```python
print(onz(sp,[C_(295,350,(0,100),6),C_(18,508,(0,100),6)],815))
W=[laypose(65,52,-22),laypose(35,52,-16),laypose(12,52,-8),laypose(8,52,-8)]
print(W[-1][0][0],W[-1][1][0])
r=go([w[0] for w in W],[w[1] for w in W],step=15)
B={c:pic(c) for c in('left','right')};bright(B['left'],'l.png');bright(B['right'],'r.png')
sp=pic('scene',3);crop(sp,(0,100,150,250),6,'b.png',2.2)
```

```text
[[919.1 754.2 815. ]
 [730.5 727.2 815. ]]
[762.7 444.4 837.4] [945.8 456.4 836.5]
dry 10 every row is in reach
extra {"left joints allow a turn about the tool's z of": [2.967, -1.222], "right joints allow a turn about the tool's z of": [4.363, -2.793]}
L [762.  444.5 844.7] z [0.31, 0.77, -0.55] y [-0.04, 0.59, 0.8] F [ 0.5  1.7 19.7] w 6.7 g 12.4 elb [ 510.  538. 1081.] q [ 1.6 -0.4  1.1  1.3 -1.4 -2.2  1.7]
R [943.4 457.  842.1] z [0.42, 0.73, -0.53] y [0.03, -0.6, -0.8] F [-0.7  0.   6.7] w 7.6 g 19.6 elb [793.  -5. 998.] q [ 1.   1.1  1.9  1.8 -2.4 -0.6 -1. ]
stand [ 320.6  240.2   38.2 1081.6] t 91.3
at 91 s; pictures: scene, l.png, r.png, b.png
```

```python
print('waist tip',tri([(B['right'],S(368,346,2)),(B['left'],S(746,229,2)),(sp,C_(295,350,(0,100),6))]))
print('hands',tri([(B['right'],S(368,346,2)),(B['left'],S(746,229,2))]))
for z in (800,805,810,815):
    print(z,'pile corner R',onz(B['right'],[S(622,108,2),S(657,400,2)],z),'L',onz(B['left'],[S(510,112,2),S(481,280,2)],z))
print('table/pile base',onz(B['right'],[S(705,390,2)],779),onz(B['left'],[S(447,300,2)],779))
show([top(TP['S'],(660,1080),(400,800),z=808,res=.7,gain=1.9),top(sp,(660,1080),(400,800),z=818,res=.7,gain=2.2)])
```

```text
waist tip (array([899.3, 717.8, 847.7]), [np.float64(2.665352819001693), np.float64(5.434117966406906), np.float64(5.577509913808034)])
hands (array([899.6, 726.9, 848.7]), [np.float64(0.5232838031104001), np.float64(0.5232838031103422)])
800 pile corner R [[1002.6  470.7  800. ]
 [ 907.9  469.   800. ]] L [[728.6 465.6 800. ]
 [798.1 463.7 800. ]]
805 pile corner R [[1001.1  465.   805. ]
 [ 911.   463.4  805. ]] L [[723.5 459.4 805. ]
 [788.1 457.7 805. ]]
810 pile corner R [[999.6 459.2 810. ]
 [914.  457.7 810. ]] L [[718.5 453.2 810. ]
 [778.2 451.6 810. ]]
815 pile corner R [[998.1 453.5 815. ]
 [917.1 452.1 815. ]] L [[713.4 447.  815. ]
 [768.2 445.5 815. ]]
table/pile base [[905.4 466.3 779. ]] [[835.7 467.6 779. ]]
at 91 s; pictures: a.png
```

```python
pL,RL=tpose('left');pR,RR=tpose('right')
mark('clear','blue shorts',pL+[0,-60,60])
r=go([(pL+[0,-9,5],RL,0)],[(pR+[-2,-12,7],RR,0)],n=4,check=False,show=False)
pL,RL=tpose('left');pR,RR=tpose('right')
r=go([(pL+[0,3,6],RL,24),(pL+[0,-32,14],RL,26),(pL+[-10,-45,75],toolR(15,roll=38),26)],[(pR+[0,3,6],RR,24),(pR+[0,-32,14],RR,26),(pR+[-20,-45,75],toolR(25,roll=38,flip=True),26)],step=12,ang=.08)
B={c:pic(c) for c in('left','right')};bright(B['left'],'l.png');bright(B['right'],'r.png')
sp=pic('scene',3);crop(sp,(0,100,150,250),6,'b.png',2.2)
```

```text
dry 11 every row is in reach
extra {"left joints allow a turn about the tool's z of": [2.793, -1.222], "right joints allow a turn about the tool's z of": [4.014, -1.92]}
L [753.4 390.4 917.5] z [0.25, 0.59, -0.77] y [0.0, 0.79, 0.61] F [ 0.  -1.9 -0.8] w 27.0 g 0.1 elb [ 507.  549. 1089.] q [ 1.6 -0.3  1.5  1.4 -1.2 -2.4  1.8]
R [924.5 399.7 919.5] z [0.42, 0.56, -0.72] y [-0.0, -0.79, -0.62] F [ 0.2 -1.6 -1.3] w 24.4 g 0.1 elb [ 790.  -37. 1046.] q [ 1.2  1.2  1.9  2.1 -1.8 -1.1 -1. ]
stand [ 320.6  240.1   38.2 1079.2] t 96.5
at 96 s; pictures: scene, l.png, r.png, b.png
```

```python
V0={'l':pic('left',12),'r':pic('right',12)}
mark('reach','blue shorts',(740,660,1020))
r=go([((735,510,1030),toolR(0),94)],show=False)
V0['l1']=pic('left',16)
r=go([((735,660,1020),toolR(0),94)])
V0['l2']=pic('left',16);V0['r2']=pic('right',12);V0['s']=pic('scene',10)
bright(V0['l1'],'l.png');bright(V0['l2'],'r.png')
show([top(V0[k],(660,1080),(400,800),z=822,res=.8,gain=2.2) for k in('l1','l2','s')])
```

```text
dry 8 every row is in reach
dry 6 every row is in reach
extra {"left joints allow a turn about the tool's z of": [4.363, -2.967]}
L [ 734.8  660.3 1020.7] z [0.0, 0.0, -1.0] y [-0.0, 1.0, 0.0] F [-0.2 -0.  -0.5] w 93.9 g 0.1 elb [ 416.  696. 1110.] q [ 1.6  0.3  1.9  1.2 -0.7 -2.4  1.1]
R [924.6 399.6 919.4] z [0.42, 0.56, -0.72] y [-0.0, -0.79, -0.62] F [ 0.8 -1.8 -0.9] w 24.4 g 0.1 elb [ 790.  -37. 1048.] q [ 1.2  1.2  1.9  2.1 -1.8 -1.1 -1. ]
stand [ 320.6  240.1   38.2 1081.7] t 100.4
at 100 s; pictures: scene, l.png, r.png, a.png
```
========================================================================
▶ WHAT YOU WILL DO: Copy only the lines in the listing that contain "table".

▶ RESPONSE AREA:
print('table/pile base',onz(B['right'],[S(705,390,2)],779),onz(B['left'],[S(447,300,2)],779))
table/pile base [[905.4 466.3 779. ]] [[835.7 467.6 779. ]]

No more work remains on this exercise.